The Securities and Exchange Commission, the regulating authority of the US, has once again decided not to allow the trading of Bitcoin ETFs. Specifically, it has rejected five proposals made by a subsidiary of the New York Stock Exchange.
“SEC denies Bitcoin ETF” is the “China bans Bitcoin” of 2018.
— Riccardo Spagni (@fluffypony) August 22, 2018
Bull and Bear Shares
NYSE Arca, as the subsidiary is called, is dedicated to exchange-traded funds, claiming on its website to handle 92 percent of these financial derivatives in the US. It made its application in January for the following products:
– Bitcoin Bear 1X Shares;
– Direxion Daily Bitcoin 1.25X Bull Shares;
– Direxion Daily Bitcoin 1.5X Bull Shares;
– Direxion Daily Bitcoin 2X Bull Shares; and
– Direxion Daily Bitcoin 2X Bear Shares.
The ‘X’s denote the proportionate returns/losses that each fund promises to investors. All have been rejected.

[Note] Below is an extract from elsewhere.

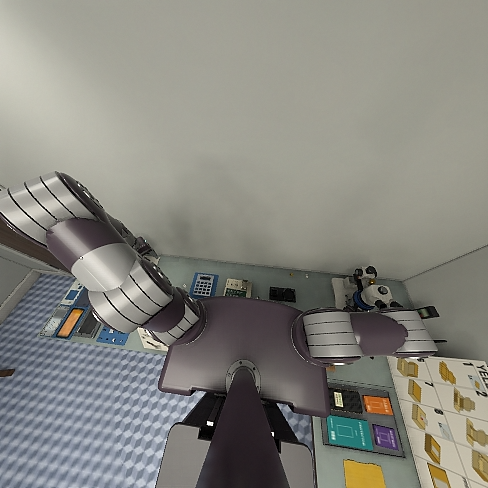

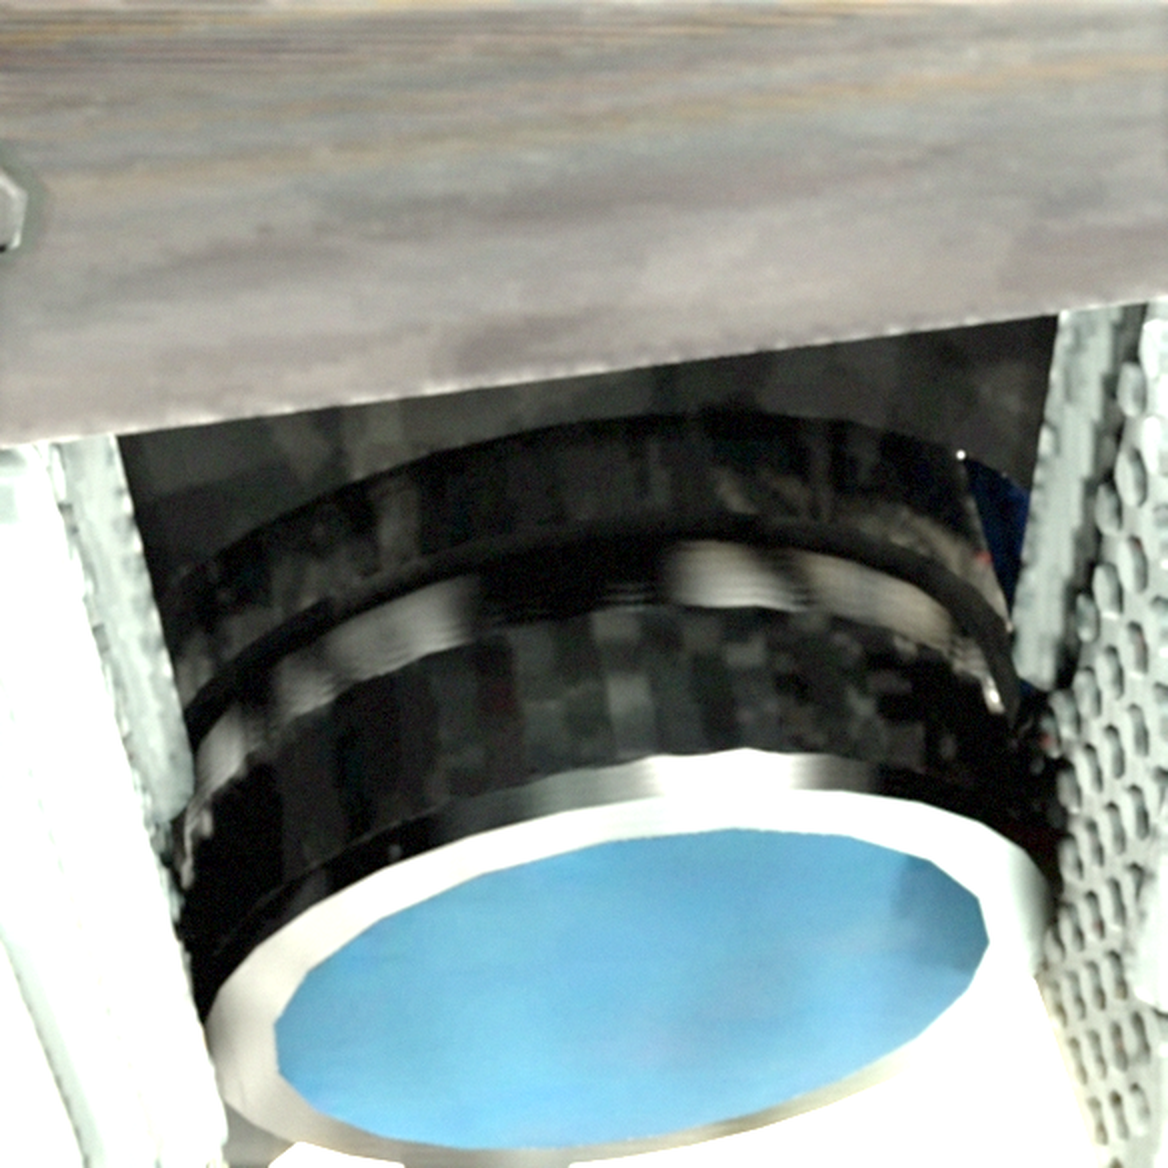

Why Have They Been Rejected?
According to official documentation, the SEC says that its rejection should not be understood as a comment on the value of Bitcoin or blockchain technology, including as an investment, but rather because NYSE Arca failed to make adequate arrangements to make the contracts safe.
As the SEC said, the applicant failed “to demonstrate that its proposal is consistent with the requirements of the Exchange Act Section 6(b)(5), in particular, the requirement that a national securities exchange’s rules be designed to prevent fraudulent and manipulative acts and practices.”
What Are Exchange Traded Funds?
Exchange traded funds are arrangements in which a body owns and trades a certain asset, and sells shares of that asset to investors. By owning these shares, investors can profit or lose according to the performance of the fund. They do not however actually own any part of the asset. These shares can also be traded on financial exchanges, thus becoming a kind of asset in and of themselves.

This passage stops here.